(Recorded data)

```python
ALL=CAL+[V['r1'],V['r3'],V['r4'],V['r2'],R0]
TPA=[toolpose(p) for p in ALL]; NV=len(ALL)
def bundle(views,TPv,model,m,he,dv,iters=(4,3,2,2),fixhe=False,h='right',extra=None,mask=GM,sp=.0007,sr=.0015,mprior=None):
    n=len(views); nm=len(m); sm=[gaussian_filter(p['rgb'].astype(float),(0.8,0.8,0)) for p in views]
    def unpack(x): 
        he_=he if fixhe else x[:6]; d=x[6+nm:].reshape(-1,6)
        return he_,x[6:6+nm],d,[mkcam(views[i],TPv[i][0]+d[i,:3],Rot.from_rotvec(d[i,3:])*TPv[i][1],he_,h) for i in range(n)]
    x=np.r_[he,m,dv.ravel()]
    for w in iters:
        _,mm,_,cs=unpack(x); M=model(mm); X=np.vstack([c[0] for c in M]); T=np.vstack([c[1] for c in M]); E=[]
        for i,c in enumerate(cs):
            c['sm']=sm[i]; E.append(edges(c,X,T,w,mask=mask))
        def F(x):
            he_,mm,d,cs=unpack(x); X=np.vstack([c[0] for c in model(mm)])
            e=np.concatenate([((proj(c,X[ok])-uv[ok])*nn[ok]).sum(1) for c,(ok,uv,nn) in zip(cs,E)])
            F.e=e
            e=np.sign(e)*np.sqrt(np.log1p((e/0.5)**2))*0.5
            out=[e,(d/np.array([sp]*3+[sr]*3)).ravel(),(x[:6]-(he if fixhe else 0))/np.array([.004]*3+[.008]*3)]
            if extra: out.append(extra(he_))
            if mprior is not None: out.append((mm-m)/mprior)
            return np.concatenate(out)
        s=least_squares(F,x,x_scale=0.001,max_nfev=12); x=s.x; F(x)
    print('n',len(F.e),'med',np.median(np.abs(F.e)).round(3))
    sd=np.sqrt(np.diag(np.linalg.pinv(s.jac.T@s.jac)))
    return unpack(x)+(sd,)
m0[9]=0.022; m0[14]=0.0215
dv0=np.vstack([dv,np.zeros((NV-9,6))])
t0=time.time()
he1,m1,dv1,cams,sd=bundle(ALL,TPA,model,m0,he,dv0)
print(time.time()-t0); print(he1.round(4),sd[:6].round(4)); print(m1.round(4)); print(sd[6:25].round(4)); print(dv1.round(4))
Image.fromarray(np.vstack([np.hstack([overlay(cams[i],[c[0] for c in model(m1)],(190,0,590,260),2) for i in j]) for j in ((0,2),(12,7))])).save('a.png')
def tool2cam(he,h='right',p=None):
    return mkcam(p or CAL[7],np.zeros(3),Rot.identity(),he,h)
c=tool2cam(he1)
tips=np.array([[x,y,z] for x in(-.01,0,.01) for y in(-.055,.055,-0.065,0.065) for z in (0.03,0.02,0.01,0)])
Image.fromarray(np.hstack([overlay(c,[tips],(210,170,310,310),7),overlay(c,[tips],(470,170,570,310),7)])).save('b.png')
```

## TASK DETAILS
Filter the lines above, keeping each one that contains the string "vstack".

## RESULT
        _,mm,_,cs=unpack(x); M=model(mm); X=np.vstack([c[0] for c in M]); T=np.vstack([c[1] for c in M]); E=[]
            he_,mm,d,cs=unpack(x); X=np.vstack([c[0] for c in model(mm)])
dv0=np.vstack([dv,np.zeros((NV-9,6))])
Image.fromarray(np.vstack([np.hstack([overlay(cams[i],[c[0] for c in model(m1)],(190,0,590,260),2) for i in j]) for j in ((0,2),(12,7))])).save('a.png')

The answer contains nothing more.